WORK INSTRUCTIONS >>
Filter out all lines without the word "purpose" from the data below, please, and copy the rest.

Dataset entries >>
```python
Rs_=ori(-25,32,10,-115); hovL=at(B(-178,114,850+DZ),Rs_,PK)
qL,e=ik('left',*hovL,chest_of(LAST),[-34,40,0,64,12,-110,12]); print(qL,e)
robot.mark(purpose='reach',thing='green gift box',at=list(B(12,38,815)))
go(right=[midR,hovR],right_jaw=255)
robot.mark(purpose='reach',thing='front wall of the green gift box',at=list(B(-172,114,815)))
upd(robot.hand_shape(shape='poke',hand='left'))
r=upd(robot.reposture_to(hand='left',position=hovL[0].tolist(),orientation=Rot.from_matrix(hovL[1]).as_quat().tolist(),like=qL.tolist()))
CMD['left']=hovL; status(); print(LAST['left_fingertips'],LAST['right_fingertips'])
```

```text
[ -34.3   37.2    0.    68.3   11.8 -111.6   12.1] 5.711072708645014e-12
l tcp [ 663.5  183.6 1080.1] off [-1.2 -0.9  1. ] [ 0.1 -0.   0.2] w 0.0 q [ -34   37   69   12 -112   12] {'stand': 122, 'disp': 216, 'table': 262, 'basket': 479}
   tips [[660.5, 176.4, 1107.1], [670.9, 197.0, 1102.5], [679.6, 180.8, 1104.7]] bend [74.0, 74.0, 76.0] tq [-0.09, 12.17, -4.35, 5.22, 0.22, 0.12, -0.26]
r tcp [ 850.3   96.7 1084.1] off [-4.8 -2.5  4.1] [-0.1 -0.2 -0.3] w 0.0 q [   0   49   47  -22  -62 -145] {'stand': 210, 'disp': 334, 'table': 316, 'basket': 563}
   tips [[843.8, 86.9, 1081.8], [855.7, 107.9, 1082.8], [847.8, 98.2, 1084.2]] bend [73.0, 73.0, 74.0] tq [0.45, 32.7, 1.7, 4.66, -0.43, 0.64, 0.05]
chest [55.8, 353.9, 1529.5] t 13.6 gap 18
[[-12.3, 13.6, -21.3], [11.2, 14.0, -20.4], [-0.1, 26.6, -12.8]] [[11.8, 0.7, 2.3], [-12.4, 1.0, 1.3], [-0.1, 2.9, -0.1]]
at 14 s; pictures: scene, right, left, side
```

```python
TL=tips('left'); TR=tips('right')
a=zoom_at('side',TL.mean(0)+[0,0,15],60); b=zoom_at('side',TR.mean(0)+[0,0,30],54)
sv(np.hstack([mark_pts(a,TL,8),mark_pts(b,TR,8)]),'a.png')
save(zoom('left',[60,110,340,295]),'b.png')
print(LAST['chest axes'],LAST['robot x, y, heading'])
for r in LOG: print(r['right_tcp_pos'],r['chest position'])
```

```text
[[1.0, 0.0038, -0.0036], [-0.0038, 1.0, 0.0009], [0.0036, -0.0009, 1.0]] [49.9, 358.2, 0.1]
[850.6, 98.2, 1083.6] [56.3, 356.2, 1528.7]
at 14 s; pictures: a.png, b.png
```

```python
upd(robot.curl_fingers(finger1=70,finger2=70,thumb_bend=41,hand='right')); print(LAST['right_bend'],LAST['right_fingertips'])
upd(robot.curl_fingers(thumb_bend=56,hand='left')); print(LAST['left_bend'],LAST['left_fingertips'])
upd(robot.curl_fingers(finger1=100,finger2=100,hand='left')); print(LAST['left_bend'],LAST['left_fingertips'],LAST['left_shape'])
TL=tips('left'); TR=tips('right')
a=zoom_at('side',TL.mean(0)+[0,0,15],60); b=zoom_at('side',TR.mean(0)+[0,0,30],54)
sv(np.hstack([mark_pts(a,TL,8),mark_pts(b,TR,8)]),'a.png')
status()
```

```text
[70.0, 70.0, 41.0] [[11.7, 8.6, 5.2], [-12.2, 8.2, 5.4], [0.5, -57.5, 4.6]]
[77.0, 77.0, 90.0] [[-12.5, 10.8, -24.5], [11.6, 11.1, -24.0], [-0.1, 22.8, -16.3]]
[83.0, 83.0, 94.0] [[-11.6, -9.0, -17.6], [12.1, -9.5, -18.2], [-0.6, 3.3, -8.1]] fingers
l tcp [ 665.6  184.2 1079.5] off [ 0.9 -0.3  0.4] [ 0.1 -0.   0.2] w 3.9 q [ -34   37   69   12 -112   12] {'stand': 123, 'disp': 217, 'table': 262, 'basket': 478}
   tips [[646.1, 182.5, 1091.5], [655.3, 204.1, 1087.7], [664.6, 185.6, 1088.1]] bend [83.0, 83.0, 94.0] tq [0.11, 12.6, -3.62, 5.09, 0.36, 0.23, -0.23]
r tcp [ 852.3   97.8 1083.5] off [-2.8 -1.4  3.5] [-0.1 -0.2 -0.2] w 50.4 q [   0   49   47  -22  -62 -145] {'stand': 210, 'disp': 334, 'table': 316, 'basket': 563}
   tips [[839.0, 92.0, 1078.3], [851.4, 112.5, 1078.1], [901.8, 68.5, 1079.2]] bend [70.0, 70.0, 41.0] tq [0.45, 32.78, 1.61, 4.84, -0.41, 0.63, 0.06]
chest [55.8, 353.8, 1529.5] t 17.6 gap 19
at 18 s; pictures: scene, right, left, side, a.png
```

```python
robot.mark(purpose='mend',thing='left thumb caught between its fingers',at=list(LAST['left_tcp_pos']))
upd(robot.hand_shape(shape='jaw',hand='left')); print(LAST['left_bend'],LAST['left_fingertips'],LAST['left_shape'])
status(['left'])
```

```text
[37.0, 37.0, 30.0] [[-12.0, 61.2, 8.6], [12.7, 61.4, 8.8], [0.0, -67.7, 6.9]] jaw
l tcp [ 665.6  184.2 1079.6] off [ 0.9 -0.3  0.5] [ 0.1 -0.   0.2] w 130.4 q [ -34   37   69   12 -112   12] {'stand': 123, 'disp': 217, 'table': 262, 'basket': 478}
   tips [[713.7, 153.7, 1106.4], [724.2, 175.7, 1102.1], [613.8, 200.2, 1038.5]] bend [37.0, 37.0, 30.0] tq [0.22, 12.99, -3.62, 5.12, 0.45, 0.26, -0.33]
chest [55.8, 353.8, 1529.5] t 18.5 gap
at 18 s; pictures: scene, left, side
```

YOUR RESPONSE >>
robot.mark(purpose='reach',thing='green gift box',at=list(B(12,38,815)))
robot.mark(purpose='reach',thing='front wall of the green gift box',at=list(B(-172,114,815)))
robot.mark(purpose='mend',thing='left thumb caught between its fingers',at=list(LAST['left_tcp_pos']))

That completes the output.